Venue: TAIWAN, NTUH International Convention Center
Date: 19th July, 2024 (10AM-5PM)
Chairperson: Prof. Kazuhiko FUKATSU, The University of Tokyo Hospital
Co-chairperson: Prof. Ming-Tsan LIN, National Taiwan University Hospital
Speaker:
Prof. Yasutomi KAMEI, Kyoto Prefectural University
Prof. Nobuaki SHIRAKI, Tokyo Institute of Technology
Dr. Takato SASAKI, University of Tsukuba Hospital
Prof. Kuo Kung-Kai : Kaohsiung Medical University
Dr. Wu Jin-Ming:National Taiwan University Hospital
Prof. Hou Yu-Chen:Taipei Medical University
Will be held under co-sponsorship of Taiwan Society for Surgical Metabolism and Nutrition
Will be supported by ICAAS
Registration fee: 10,000 Japanese yen for attendees from Japan
20 US$ for attendees from Taiwan
Visit to National Taiwan University Hospital is scheduled on 20th July, 2024 for
Japanese attendees.
Amino acids and skeletal muscle function
Yasutomi Kamei
Laboratory of Molecular Nutrition, Graduate School of Life and Environmental Sciences, Kyoto Prefectural University
(E-mail: kamei@kpu.ac.jp)
The skeletal muscle is the largest organ of the human body and plays important roles in exercise, energy expenditure and glucose/amino acid metabolism. Appropriate exercise coupled with sufficient nutrition results in an increase in muscle mass. In contrast, various conditions, such as bedrest, aging, cancer, and other diseases, lead to muscle atrophy, which decreases energy expenditure (leading to obesity), decreases glucose uptake and increases blood glucose (resulting in diabetes), and decreases quality-of-life.

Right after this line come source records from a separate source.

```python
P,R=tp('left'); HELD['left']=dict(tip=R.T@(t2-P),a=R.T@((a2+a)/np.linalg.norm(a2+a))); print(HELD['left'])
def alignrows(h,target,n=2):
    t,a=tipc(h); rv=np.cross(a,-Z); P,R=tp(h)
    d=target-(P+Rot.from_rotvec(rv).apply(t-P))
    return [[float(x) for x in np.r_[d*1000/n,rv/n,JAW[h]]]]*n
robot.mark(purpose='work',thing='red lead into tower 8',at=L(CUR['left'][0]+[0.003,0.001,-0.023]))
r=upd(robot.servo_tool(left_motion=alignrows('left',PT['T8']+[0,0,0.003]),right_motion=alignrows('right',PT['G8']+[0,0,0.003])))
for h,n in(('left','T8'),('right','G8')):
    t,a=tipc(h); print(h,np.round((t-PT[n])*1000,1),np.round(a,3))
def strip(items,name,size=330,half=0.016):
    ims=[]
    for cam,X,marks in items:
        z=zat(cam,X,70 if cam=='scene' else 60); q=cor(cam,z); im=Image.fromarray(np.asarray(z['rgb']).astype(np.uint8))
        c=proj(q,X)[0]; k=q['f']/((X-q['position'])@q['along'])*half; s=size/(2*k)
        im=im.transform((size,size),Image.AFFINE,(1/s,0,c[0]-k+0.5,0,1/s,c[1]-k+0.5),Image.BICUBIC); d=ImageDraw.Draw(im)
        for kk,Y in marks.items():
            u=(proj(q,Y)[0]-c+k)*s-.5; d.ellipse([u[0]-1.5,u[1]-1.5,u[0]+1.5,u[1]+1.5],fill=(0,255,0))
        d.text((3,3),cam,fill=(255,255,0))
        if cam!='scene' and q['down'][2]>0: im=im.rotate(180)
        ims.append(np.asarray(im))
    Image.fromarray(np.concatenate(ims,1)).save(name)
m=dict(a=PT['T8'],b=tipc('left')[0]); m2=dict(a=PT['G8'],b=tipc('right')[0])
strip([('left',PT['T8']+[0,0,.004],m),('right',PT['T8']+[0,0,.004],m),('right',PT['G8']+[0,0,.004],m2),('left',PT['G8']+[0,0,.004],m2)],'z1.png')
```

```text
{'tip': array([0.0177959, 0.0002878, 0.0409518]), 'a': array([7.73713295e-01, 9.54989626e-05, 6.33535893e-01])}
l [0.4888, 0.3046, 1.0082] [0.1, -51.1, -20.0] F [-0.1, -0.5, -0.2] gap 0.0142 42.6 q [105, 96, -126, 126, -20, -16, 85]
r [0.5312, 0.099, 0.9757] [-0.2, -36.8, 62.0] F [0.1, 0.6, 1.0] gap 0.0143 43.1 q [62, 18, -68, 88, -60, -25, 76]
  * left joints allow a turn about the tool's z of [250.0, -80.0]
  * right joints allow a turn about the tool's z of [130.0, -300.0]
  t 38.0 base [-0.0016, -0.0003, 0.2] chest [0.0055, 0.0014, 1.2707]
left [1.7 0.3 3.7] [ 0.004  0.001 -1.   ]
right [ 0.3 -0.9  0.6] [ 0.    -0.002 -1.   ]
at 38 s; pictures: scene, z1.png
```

We have been investigating the role of a transcription factor FOXO1 in metabolic regulation of the skeletal muscles. In particular, based on the observation that FOXO1 gene expression is induced by energy deprivation, we produced transgenic mice that overexpress FOXO1 and found that they exhibit muscle atrophy. In addition to FOXO1, transcriptional coactivators PGC1s are important for muscle metabolism. PGC1α expression increases in the skeletal muscles upon exercise, which leads to an increase in mitochondrial numbers in the skeletal muscles and red/slow fiber formation. Thus, we are investigating the detailed mechanisms of muscle metabolism, including amino acid metabolism, in vivo and in vitro, with focus on FOXO1 and PGC1α/PGC1β as key regulators. We hope that the mechanisms underlying the prevention of atrophy and dysfunction of the skeletal muscle will thereby be clarified, coupled to an increased understanding of the utility of functional foods for the prevention and/or alleviation of these conditions.
Methionine and Zinc: Key Regulators of Pluripotent Stem Cell Differentiation
Nobuaki Shiraki
Recent advances in biology heavily rely on cell culture technology. Basic and clinical research using cell culture is conducted in many fields, including drug discovery research, vaccine development, biopharmaceutical production, and regenerative medicine. In regenerative medicine, optimal differentiation media is required to differentiate target cells from stem cells efficiently. This medium consists of a basal media containing nutrients such as amino acids, sugars, vitamins, and trace elements, as well as growth factors and signal stimulants/inhibitors.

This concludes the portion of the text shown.